Victory as simpler train tickets trial is extended on LNER

Arm and a (single) leg: single-leg pricing should cut the cost of rail travel (LNER)
Arm and a (single) leg: single-leg pricing should cut the cost of rail travel (LNER)

The trial of “simpler” ticketing that will make the railways cheaper and more flexible for passengers is to be expanded across a major long-distance route to and from London, the Standard can reveal.

London North Eastern Railway, which carries more than 20 million passengers a year, is to widen a “successful” pilot scheme that tackles the problem of passengers shunning the railways because they are confused by the range of fares.

LNER has trialled the use of “single leg pricing” since 2020 on its routes between King’s Cross and Edinburgh, Leeds and Newcastle.

An LNER train crosses the Royal Border Bridge at Berwick-upon-Tweed on the East Coast Main Line (LNER)
An LNER train crosses the Royal Border Bridge at Berwick-upon-Tweed on the East Coast Main Line (LNER)

Now the Government is about to give the go-ahead to expand the initiative across most of the rest of its East Coast Main Line services.

This will benefit London commuters travelling from Peterborough – the busiest section of the LNER route map – and those travelling to cities such as York and Durham.

It will also pave the way for the introduction of single leg pricing by other firms – and eventually the launch of airline-style “demand-led” pricing, where the cost of a ticket varies according to the number of passengers wanting to travel on each train.

The expansion of single leg pricing, promised by Transport Secretary Mark Harper in February, is set to be formally announced in the coming weeks.

The use of “single leg pricing” removes the anomaly of some single tickets being almost as expensive as a return ticket. It means passengers can more easily choose when to travel, in the knowledge that the fare is offering value for money.

An LNER Azuma train (LNER)
An LNER Azuma train (LNER)

Sources close to the plan told the Standard that single leg pricing allowed passengers to “mix and match” their fares to find the best value tickets at the time they want to travel.

One said: “We think it’s a big win because a lot of people are deterred by the complexity of fares. This next step will basically reduce the number of fares available, and types of tickets, by more than half. We are massively simplifying the fares.”

Another said: “It gives that flexibility and visibility to fares that isn’t otherwise there. If you got an ‘Anytime Return’ then you were tied to certain trains.”

Other than the introduction of Contactless Pay As You Go across many suburban services in and around London, rail ticketing has gone unreformed since the mid-1990s.

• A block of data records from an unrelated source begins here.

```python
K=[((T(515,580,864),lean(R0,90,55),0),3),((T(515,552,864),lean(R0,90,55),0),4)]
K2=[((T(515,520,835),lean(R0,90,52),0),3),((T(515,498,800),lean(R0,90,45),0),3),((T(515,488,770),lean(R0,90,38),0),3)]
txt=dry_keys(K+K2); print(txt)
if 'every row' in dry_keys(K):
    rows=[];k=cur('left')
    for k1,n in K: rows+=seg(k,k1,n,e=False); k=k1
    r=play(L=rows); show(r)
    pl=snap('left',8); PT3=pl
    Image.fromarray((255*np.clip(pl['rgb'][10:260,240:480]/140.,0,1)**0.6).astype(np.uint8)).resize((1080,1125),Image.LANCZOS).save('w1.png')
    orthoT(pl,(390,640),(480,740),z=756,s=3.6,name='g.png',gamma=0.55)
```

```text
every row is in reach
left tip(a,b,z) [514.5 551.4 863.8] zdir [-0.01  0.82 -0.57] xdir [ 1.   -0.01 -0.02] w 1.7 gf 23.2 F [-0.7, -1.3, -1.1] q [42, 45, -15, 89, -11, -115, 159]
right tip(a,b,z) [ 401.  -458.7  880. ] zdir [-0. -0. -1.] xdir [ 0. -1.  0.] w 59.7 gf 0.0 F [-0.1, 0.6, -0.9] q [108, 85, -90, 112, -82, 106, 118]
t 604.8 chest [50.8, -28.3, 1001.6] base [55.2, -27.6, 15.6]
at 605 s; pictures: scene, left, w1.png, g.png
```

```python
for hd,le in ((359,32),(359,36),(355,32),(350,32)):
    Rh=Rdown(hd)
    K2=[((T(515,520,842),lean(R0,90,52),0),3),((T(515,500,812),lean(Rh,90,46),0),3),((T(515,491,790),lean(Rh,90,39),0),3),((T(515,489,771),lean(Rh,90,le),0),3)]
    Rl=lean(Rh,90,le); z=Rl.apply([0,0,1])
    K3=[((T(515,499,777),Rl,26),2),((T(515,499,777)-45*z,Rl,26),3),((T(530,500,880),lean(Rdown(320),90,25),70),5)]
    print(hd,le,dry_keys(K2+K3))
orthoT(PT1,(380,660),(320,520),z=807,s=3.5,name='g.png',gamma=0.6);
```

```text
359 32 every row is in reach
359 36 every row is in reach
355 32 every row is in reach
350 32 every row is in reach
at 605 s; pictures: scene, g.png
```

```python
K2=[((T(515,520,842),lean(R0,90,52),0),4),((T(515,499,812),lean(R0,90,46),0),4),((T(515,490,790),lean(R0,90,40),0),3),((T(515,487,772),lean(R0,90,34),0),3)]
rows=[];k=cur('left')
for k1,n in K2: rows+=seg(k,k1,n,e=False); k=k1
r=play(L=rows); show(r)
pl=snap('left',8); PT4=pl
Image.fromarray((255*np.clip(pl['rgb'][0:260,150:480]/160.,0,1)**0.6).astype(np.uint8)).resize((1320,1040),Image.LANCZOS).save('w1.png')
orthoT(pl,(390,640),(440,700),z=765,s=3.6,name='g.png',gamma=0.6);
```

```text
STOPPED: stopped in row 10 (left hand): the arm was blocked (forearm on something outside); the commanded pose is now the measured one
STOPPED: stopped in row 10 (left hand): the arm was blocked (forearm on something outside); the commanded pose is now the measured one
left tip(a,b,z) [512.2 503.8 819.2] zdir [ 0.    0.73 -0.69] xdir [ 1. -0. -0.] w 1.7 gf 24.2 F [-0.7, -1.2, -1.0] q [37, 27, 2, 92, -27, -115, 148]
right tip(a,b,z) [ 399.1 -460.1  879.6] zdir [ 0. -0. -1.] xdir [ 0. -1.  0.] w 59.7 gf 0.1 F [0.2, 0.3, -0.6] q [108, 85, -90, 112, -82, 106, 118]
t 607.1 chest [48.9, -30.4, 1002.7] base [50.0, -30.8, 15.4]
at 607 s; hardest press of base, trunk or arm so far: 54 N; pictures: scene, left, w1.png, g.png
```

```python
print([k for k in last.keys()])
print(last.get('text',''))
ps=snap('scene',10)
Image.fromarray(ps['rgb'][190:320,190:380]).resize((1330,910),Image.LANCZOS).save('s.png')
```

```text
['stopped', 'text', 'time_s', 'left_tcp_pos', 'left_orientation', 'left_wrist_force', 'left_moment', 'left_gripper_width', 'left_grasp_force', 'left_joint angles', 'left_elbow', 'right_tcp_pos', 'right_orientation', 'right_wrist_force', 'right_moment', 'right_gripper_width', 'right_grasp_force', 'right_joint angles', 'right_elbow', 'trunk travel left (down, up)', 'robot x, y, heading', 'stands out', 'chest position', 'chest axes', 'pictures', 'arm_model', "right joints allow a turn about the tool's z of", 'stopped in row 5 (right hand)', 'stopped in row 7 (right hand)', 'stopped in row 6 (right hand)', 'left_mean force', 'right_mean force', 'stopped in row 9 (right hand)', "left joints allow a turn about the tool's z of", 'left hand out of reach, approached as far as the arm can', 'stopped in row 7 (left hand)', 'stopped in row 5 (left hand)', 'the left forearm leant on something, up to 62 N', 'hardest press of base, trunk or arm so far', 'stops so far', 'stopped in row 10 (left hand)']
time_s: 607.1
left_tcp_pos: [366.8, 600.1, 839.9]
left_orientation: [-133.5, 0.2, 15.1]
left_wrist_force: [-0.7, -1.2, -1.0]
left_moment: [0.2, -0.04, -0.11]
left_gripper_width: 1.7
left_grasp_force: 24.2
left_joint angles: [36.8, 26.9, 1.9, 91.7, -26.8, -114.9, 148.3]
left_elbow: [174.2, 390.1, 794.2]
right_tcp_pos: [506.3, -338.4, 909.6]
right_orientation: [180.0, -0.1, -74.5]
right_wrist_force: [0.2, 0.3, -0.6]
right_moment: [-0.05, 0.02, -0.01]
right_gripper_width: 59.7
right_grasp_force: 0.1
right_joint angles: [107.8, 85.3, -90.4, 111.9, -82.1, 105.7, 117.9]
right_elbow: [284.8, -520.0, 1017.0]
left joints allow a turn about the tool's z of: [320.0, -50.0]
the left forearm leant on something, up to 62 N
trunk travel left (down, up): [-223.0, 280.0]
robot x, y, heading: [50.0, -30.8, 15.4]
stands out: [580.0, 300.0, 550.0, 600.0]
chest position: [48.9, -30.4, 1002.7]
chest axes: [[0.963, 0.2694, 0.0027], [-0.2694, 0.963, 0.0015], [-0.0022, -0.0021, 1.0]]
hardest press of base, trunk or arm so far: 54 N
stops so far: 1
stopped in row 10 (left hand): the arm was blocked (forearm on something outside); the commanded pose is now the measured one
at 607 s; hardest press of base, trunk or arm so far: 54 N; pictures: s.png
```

The new system should offer savings for commuters travelling fewer than five days a week or working flexible hours, according to the Rail Delivery Group.

At present, there are more than 55 million fares, often sold in “restrictive” bundles or prices.

Research by the Rail Delivery Group found that more than one in three people for whom the train is an option were put off by the complexity of fares. Eight out of 10 backed changes to the current system.

The LNER trial scrapped Anytime Return, Super Off-Peak Return and Off-Peak Return tickets and replaced them with Anytime Single, Super Off-Peak Single and Advance Single tickets.

At the time, people travelling between London to Edinburgh who bought a ticket at the station were charged £146.40 for a Super Off-Peak Single ticket or £147.40 for a Super Off-Peak Return ticket. But under single leg pricing, the cost of a single fell to £73.70.

Research by Ipsos Mori, commissioned by LNER, found 61 per cent of customers were in favour of single leg pricing being extended across all LNER routes.

Single leg pricing prevents passengers buying an open return when there are cheaper alternatives.

“It’s that transparency, and the confidence that you know what you have got,” a source said. “You are not sitting there panicking that you are on a peak service when you should be on off-peak, or vice versa.”

Other reforms include LNER becoming the first train company to make tickets available six months in advance – with the aim of extending this to a year.

Deal or no deal? The LNER Deal Finder (LNER)
Deal or no deal? The LNER Deal Finder (LNER)

Its “deal finder” allows passengers to set a maximum budget for their journey - and then receive a series of options for different days out.

In a separate initiative, Avanti West Coast has launched “low cost superfare” tickets enabling passengers to travel between Euston and Birmingham for £12 or Euston to Preston for £22 – in return for not knowing until 24 hours before they travel the train they will be on.

TransPennine Express and Lumo trains could be the next companies to trial single leg pricing, it is understood. Wider adoption by the rail industry will follow when Great British Railways gains control of ticketing around 2025.